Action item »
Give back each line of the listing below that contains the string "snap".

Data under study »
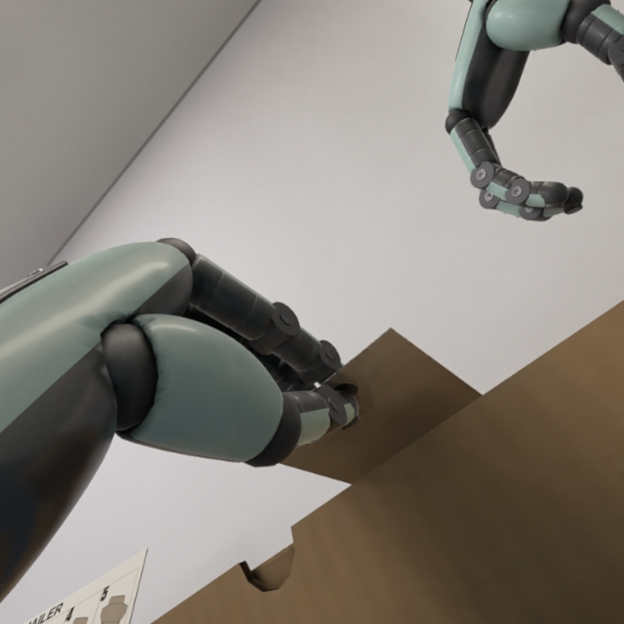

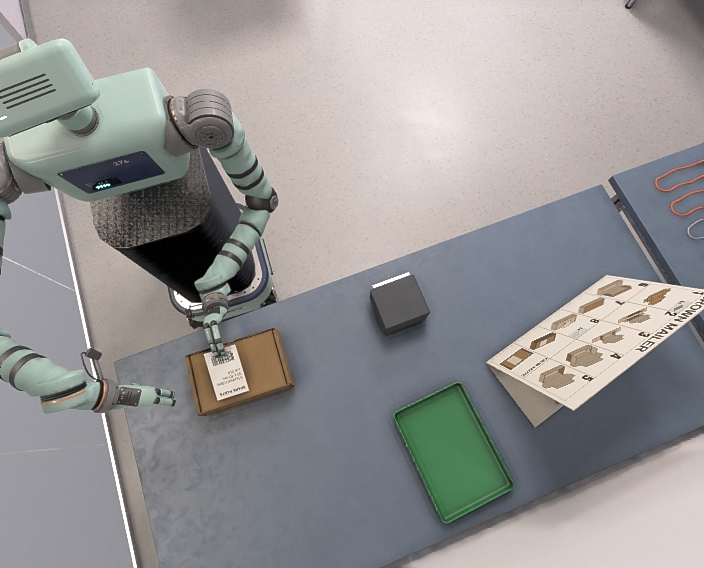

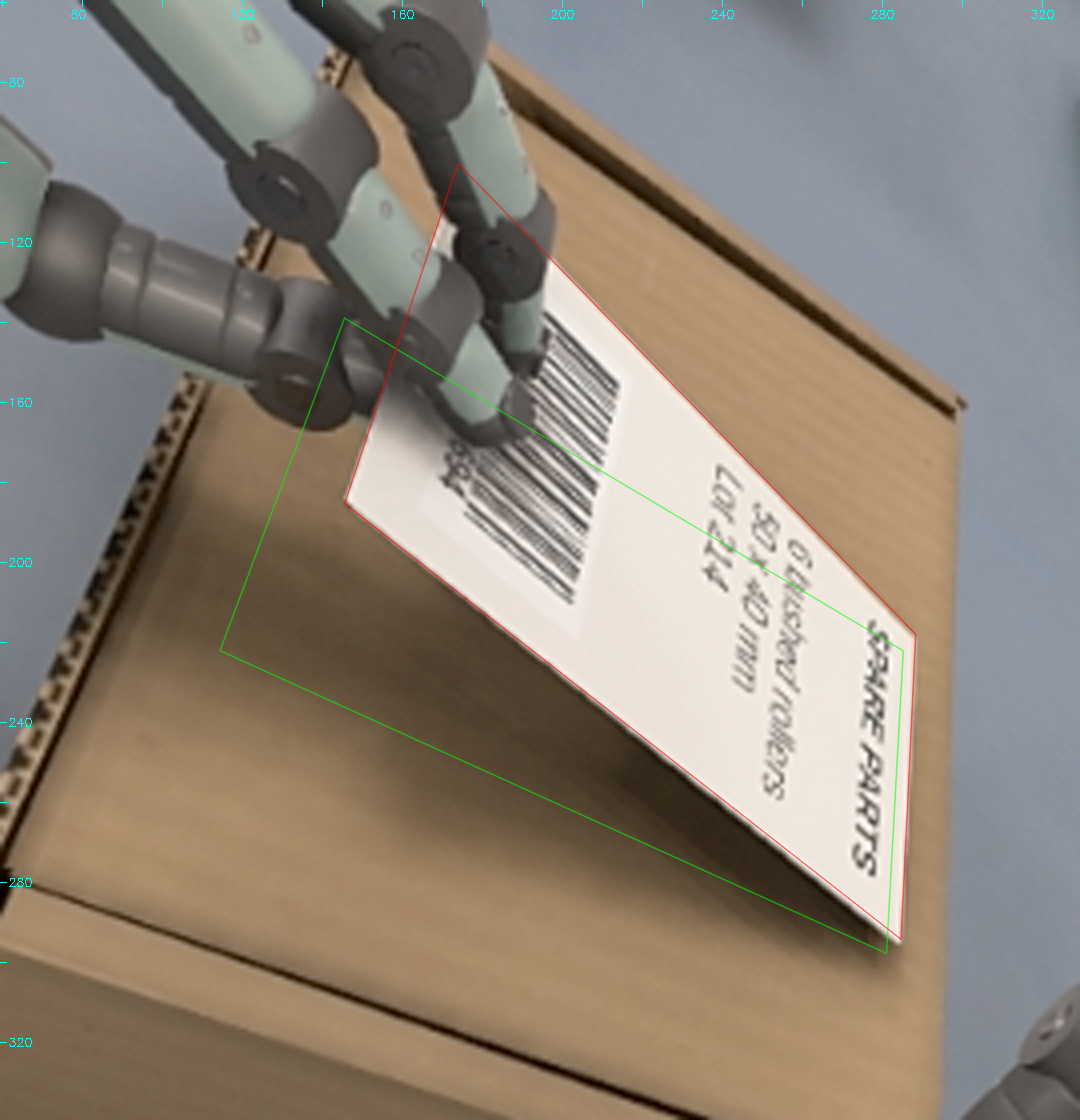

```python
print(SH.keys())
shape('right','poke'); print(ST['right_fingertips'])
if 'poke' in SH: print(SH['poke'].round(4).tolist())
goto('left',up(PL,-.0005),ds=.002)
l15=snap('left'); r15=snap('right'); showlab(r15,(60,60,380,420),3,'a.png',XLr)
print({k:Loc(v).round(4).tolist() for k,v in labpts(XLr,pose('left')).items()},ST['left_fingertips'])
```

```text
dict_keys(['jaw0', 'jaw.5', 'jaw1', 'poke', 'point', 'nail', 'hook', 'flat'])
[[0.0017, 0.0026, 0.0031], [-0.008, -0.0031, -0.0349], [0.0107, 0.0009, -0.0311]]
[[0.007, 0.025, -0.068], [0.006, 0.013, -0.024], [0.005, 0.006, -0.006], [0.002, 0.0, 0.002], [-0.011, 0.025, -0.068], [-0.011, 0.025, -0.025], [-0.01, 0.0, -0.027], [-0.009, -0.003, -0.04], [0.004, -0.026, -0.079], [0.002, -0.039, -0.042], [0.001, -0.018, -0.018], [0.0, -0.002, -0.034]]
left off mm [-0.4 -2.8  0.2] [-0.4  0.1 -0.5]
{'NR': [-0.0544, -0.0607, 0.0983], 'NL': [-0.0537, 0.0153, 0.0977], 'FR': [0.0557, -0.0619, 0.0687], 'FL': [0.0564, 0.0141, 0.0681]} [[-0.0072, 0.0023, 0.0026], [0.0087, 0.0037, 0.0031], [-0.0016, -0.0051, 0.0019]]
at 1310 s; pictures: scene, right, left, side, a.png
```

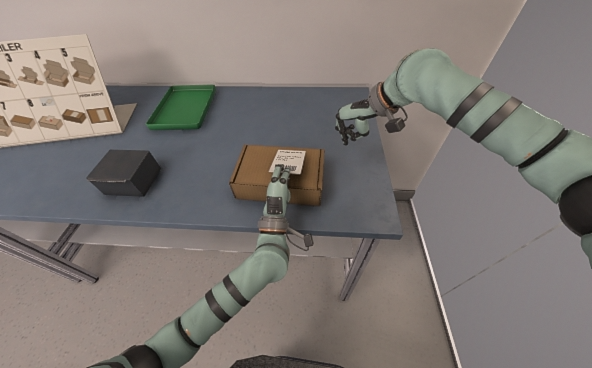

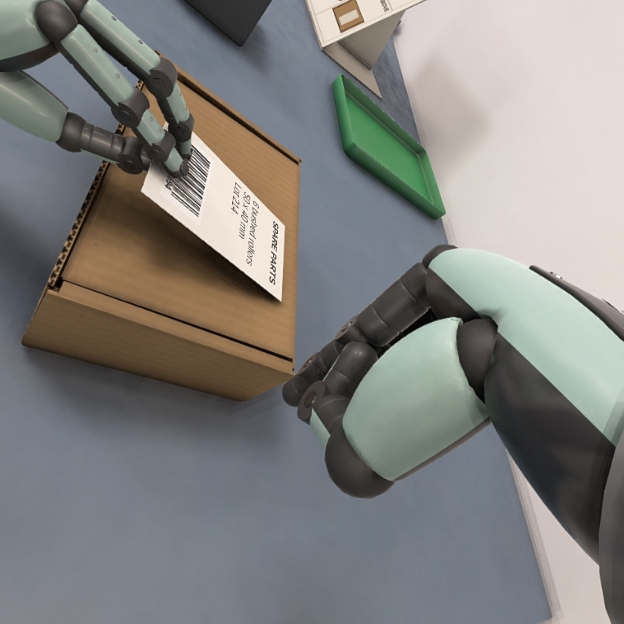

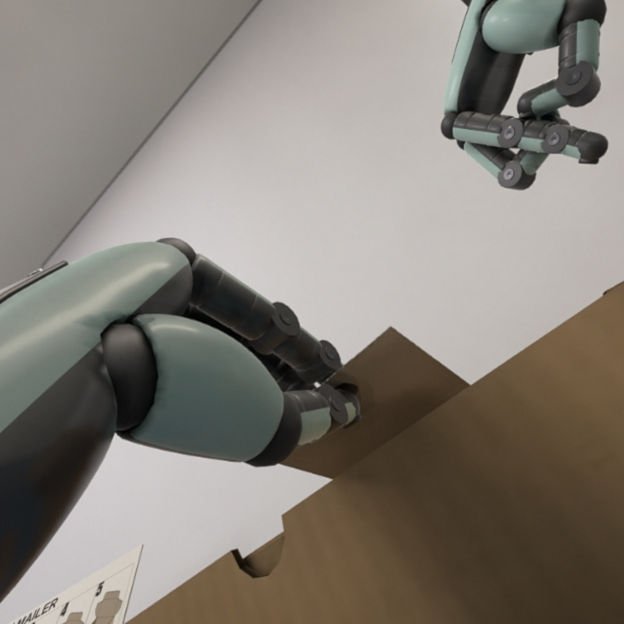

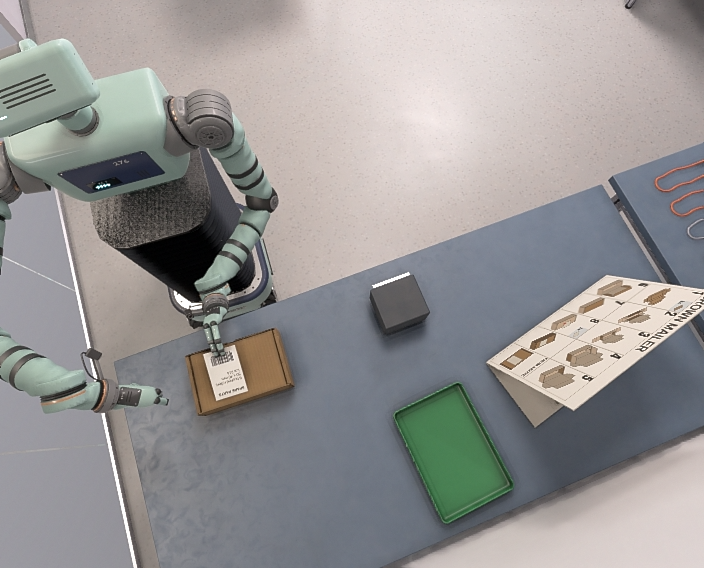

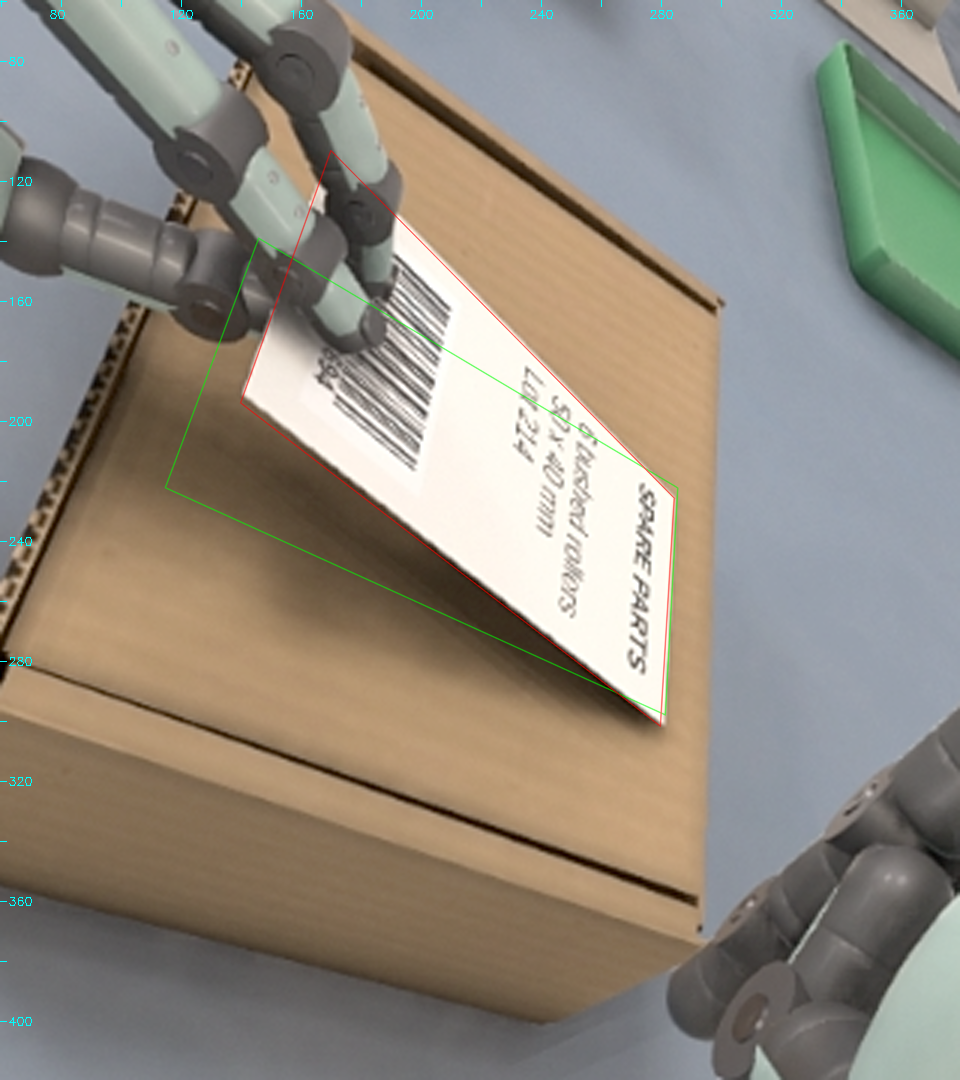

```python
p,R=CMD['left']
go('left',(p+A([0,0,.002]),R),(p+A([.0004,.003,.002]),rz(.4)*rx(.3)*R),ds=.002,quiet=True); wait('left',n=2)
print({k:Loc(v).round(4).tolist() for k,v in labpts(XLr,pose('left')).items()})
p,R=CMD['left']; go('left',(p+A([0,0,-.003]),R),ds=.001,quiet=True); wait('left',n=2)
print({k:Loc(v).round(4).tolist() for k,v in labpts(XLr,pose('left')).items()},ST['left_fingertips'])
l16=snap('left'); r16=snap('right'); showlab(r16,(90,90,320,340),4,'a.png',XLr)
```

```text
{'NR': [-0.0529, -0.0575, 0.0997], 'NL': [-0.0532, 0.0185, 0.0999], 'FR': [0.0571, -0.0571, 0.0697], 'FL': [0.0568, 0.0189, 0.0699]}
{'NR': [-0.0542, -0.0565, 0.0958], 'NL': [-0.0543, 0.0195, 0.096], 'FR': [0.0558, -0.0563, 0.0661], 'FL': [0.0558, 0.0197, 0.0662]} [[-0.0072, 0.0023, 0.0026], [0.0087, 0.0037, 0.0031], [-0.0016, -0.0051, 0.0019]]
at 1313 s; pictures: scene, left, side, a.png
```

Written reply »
l15=snap('left'); r15=snap('right'); showlab(r15,(60,60,380,420),3,'a.png',XLr)
l16=snap('left'); r16=snap('right'); showlab(r16,(90,90,320,340),4,'a.png',XLr)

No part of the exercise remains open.